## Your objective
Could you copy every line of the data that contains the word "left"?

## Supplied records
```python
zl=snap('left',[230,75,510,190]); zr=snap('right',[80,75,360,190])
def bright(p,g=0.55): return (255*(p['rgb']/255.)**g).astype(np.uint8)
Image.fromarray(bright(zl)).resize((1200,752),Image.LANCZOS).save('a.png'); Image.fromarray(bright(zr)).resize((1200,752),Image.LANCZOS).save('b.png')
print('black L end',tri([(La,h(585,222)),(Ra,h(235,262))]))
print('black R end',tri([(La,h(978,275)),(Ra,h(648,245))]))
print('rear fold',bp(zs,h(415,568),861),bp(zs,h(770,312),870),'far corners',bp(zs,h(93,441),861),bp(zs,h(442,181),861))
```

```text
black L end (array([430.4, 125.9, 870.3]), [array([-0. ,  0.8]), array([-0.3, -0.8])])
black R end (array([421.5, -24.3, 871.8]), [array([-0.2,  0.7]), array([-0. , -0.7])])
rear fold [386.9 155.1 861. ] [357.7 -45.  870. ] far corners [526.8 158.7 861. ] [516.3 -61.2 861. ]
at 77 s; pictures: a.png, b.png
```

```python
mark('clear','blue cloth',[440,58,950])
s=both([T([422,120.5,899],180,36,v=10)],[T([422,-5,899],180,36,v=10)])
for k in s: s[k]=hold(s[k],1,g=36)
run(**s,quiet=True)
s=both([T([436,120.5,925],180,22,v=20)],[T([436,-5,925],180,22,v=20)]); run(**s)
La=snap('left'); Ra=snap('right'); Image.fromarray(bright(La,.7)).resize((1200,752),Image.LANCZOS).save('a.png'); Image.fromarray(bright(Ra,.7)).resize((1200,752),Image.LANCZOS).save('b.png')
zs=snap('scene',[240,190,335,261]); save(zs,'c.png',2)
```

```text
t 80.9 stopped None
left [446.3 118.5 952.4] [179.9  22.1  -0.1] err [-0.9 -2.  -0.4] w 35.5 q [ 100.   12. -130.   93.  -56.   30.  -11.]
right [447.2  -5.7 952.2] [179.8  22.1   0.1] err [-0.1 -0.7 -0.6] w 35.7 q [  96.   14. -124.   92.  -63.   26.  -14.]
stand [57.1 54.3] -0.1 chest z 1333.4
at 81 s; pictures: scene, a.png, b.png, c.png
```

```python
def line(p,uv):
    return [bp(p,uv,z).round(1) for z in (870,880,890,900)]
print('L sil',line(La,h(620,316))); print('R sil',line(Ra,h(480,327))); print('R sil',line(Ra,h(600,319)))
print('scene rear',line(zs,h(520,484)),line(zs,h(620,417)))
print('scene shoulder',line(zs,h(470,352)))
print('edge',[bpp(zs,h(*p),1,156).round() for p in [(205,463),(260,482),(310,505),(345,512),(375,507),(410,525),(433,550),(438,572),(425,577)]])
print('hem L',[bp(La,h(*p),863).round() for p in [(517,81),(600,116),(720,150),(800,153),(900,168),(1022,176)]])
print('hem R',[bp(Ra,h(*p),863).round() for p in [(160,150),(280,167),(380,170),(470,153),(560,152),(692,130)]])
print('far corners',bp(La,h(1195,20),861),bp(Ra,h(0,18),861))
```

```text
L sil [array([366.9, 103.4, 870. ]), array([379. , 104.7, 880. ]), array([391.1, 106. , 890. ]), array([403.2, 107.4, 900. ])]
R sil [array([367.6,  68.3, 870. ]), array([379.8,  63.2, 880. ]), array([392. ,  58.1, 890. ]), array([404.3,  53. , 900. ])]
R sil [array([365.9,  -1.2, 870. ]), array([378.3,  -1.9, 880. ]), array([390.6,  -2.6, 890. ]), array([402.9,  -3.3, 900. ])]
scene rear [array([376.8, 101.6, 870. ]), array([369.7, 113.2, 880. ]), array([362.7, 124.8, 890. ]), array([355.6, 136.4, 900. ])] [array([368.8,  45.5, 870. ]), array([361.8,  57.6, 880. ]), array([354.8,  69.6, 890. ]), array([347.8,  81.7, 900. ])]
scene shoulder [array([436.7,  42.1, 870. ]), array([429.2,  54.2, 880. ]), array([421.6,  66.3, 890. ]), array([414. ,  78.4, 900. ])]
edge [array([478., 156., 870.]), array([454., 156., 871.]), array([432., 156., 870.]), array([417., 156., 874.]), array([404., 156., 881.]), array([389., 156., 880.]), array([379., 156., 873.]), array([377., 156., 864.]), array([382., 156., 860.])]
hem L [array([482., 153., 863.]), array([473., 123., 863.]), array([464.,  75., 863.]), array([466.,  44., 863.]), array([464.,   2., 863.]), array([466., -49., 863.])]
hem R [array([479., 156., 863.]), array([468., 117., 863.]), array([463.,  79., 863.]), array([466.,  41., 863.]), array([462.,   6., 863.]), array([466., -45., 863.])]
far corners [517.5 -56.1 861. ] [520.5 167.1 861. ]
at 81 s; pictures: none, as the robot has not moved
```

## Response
zl=snap('left',[230,75,510,190]); zr=snap('right',[80,75,360,190])
La=snap('left'); Ra=snap('right'); Image.fromarray(bright(La,.7)).resize((1200,752),Image.LANCZOS).save('a.png'); Image.fromarray(bright(Ra,.7)).resize((1200,752),Image.LANCZOS).save('b.png')
left [446.3 118.5 952.4] [179.9  22.1  -0.1] err [-0.9 -2.  -0.4] w 35.5 q [ 100.   12. -130.   93.  -56.   30.  -11.]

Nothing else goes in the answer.